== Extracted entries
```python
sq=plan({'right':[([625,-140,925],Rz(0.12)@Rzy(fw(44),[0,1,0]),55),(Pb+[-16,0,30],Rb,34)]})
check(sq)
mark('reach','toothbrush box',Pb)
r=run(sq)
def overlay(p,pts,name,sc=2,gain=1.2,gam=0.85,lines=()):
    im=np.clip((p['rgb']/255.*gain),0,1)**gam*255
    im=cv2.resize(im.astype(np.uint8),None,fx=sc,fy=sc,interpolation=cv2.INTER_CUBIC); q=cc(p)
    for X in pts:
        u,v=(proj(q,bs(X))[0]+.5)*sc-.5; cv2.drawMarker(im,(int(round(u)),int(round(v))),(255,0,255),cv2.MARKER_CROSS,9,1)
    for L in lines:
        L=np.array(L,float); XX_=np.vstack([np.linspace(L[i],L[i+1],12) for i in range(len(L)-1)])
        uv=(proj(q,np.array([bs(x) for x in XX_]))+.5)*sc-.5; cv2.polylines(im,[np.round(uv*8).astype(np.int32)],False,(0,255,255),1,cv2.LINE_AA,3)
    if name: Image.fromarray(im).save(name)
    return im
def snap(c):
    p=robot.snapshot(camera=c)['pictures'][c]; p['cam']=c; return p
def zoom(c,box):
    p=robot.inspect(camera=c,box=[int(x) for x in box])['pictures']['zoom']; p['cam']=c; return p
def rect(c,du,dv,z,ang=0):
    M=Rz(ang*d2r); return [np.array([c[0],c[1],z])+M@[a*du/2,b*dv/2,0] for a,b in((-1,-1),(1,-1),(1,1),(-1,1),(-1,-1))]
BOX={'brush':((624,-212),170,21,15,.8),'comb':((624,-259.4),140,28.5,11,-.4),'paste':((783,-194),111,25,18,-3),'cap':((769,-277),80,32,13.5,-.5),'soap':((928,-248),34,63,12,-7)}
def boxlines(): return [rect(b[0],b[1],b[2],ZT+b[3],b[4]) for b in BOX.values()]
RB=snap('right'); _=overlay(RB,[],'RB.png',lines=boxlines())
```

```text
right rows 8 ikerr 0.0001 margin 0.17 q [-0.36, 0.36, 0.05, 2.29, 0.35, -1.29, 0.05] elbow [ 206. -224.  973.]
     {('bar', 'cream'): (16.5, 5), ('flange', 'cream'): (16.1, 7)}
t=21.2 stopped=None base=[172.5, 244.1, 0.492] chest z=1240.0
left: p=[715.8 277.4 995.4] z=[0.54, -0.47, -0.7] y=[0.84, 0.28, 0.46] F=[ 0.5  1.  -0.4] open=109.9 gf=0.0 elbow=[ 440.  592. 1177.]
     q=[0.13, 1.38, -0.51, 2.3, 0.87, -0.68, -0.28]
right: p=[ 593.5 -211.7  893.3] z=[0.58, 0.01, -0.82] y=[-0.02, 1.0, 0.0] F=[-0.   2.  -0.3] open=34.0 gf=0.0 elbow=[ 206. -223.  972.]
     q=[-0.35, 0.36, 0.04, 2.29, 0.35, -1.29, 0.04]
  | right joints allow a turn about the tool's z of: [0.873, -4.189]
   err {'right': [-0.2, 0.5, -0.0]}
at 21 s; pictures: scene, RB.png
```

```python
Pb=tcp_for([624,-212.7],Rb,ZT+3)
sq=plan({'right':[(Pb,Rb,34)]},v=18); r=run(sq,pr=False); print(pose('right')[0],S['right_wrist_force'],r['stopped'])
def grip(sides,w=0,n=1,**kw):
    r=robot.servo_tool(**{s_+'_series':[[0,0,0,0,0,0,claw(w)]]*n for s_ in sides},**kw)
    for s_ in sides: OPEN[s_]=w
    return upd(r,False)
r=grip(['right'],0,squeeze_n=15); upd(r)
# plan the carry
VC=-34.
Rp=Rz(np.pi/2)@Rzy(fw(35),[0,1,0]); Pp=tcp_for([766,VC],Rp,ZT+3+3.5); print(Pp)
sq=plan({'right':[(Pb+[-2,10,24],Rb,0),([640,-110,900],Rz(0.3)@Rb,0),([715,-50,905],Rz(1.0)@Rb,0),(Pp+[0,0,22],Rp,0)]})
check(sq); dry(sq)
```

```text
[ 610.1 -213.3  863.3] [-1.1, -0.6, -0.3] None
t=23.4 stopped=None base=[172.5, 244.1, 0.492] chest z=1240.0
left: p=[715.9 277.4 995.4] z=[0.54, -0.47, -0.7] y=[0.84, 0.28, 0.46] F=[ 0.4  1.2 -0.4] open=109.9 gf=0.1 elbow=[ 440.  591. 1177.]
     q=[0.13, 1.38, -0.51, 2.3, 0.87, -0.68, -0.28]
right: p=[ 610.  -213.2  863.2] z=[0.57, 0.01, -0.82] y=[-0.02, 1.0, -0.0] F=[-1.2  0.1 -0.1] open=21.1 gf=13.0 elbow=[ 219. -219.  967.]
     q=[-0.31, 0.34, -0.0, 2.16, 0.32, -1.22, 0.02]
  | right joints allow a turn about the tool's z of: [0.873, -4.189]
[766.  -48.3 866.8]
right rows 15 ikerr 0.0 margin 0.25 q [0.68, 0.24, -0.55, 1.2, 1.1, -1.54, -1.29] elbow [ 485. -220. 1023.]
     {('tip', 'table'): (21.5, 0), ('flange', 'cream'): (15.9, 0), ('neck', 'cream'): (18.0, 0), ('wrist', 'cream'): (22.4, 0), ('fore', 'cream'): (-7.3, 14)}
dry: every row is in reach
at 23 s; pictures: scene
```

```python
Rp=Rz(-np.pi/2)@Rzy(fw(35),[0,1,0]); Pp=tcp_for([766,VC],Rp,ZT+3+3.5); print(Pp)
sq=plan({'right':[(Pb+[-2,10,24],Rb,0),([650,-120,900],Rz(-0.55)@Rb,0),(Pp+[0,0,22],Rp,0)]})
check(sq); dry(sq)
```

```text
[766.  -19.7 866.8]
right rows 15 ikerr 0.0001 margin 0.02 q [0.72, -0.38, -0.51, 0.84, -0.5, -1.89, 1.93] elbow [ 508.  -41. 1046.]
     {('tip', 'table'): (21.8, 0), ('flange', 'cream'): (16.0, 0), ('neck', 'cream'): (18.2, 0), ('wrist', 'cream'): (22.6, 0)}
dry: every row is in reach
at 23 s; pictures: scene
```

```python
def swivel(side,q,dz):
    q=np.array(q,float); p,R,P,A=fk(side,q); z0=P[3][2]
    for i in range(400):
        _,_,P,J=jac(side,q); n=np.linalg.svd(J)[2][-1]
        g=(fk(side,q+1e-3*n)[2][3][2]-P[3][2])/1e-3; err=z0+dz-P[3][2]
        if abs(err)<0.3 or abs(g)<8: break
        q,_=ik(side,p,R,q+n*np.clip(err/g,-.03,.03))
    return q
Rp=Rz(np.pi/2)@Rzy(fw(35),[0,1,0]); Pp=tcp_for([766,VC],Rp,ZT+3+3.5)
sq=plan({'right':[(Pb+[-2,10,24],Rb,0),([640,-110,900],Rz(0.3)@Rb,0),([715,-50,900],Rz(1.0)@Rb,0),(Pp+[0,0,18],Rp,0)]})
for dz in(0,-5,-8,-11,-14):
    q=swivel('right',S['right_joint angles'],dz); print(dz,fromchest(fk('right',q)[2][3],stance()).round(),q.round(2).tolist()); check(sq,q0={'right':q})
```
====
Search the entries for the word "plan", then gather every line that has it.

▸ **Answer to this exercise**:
sq=plan({'right':[([625,-140,925],Rz(0.12)@Rzy(fw(44),[0,1,0]),55),(Pb+[-16,0,30],Rb,34)]})
sq=plan({'right':[(Pb,Rb,34)]},v=18); r=run(sq,pr=False); print(pose('right')[0],S['right_wrist_force'],r['stopped'])
# plan the carry
sq=plan({'right':[(Pb+[-2,10,24],Rb,0),([640,-110,900],Rz(0.3)@Rb,0),([715,-50,905],Rz(1.0)@Rb,0),(Pp+[0,0,22],Rp,0)]})
sq=plan({'right':[(Pb+[-2,10,24],Rb,0),([650,-120,900],Rz(-0.55)@Rb,0),(Pp+[0,0,22],Rp,0)]})
sq=plan({'right':[(Pb+[-2,10,24],Rb,0),([640,-110,900],Rz(0.3)@Rb,0),([715,-50,900],Rz(1.0)@Rb,0),(Pp+[0,0,18],Rp,0)]})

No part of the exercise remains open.